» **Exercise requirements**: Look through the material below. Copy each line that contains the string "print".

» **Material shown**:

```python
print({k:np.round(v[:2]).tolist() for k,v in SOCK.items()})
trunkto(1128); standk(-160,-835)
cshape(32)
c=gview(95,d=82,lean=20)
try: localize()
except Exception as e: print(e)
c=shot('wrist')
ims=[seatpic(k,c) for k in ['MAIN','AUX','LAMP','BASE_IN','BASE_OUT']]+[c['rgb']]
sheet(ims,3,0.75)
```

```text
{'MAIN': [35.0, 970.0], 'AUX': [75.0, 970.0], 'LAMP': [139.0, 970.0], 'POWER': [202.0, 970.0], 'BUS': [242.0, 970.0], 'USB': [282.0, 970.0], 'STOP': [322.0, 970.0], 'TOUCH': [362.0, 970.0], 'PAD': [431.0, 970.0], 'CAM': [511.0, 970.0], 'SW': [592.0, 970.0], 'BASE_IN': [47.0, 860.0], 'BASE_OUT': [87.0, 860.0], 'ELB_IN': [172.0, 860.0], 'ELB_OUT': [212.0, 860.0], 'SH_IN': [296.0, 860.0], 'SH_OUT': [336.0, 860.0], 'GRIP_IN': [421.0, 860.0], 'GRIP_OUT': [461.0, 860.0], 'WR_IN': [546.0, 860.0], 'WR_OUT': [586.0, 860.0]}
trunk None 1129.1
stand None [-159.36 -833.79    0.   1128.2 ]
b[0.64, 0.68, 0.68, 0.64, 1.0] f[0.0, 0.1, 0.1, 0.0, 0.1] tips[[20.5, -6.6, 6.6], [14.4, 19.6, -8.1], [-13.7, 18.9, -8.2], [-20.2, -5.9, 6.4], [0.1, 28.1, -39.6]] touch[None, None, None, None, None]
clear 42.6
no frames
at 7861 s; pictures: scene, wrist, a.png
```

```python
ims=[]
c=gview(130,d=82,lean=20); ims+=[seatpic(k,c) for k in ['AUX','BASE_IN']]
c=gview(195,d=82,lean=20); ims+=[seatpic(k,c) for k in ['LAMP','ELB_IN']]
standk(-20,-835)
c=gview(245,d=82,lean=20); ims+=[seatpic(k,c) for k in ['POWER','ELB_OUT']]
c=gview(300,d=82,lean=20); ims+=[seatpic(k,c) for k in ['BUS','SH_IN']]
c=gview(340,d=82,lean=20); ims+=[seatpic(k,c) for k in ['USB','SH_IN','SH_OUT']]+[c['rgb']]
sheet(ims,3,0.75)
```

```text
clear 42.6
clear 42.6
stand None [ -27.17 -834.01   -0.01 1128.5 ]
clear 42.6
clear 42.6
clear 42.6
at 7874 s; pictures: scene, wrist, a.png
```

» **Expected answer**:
print({k:np.round(v[:2]).tolist() for k,v in SOCK.items()})
except Exception as e: print(e)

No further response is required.